Der Mann mit den grüngrauen Eulenaugen hatte es eilig. Er lief vom Zelt direkt zu seinem Wohnwagen; unterwegs zog er bereits seine Smokingjacke aus.
Die Glorreichen Sieben hatten sich hinter der Betonmischmaschine eingefunden.
„Es stimmt also“, flüsterte Paul Nachtigall. „Sie wollen alle noch den letzten Zug erreichen.“
„Und das gilt natürlich auch für das Eulenauge“, stellte Emil Langhans fest.
„Dann alles zum Bahnhof“, schlug Karlchen Kubatz vor.
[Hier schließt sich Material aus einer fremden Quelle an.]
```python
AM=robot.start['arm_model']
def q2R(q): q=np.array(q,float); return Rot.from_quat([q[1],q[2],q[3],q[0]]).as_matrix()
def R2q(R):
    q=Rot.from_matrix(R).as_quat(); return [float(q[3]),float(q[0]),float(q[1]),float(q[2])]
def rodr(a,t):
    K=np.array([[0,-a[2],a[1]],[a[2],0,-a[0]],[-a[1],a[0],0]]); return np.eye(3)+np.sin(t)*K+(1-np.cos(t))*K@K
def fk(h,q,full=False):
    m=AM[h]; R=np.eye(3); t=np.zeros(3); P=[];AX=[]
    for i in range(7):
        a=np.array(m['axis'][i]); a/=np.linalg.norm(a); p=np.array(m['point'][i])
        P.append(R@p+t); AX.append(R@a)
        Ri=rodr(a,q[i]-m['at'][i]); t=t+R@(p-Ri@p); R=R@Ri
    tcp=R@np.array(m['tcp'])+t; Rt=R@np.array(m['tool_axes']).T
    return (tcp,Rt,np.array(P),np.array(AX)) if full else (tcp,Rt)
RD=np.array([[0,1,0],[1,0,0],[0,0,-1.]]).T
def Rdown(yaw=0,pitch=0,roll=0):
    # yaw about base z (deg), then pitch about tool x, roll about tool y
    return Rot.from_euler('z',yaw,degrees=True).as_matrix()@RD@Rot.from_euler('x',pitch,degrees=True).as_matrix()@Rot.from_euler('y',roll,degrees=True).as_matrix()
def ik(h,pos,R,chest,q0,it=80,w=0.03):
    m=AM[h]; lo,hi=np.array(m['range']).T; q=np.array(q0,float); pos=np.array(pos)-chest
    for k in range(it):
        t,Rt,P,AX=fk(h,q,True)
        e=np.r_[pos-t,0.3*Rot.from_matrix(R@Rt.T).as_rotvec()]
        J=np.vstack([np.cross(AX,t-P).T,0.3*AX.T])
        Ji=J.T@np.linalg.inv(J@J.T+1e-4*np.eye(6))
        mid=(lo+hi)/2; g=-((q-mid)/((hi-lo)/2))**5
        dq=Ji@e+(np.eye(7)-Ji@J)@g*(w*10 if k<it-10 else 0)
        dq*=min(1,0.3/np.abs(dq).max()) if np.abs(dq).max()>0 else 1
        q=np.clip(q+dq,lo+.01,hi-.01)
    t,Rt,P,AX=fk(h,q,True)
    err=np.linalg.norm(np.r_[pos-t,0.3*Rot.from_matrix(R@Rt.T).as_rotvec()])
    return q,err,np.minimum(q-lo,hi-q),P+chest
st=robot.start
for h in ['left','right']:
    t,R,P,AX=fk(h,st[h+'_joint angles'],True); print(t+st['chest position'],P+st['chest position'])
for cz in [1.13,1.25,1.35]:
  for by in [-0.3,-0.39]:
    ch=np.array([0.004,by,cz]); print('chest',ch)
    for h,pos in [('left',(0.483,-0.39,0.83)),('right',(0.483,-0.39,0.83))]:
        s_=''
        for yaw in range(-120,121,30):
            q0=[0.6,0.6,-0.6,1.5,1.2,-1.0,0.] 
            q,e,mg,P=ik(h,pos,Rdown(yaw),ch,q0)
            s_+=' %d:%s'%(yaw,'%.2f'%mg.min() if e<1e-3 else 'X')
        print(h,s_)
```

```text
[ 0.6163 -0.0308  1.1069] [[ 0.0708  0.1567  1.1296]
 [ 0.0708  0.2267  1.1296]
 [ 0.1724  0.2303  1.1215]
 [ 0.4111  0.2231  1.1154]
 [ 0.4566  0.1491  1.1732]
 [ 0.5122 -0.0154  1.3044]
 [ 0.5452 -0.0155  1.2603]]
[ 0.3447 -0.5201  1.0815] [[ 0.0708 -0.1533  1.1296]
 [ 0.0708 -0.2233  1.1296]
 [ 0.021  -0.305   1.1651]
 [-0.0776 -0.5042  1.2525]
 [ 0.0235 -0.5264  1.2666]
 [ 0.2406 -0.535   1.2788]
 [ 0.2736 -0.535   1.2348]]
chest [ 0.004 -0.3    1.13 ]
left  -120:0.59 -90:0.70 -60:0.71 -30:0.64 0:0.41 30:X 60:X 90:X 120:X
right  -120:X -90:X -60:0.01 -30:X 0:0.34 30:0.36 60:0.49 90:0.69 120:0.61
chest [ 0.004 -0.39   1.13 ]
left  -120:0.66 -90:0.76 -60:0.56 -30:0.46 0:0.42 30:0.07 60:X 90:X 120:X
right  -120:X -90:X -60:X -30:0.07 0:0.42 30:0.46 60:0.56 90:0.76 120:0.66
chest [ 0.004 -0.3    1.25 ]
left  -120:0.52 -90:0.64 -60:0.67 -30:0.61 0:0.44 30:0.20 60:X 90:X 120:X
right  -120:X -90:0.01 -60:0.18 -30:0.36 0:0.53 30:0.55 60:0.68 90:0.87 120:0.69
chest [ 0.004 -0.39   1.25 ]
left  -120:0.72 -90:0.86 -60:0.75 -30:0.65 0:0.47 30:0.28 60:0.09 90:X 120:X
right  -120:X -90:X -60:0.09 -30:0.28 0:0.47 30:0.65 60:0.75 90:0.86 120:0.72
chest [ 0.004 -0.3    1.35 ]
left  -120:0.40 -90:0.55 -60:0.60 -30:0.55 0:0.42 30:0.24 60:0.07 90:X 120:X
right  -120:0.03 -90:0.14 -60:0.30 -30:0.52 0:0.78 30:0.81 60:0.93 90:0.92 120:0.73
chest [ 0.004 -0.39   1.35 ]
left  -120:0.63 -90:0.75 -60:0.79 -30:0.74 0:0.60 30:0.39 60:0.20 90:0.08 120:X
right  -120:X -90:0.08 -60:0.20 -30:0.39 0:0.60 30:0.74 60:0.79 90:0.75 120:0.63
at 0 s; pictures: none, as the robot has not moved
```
„Bis auf dich und Florian“, warf Paul Nachtigall dazwischen. „Ihr verfolgt wieder den grauen Volkswagen, so gut es geht. Es wird schon so sein, daß er auch zum Zug fährt wie die anderen, aber sicher ist sicher.“ Dabei schwang er sich schon auf sein Fahrrad.
Als bereits die ersten Zuschauer aus dem Zelteingang kamen, knallte Herr Albert Landauer die Tür seines grauen Volkswagens zu und brauste los. Zum Glück gab es um diese Zeit noch ziemlich viel Verkehr in den Straßen; zweimal mußte er an Kreuzungen warten, weil die Ampeln genau vor seiner Nase auf Rot sprangen. Fast gegenüber dem Bahnhof bog er zu einer Großtankstelle ein.
„Was jetzt?“ fragte Karlchen Kubatz verwundert. Er stand über seine Lenkstange gelehnt und ziemlich außer Atem neben Florian hinter einer Telefonzelle.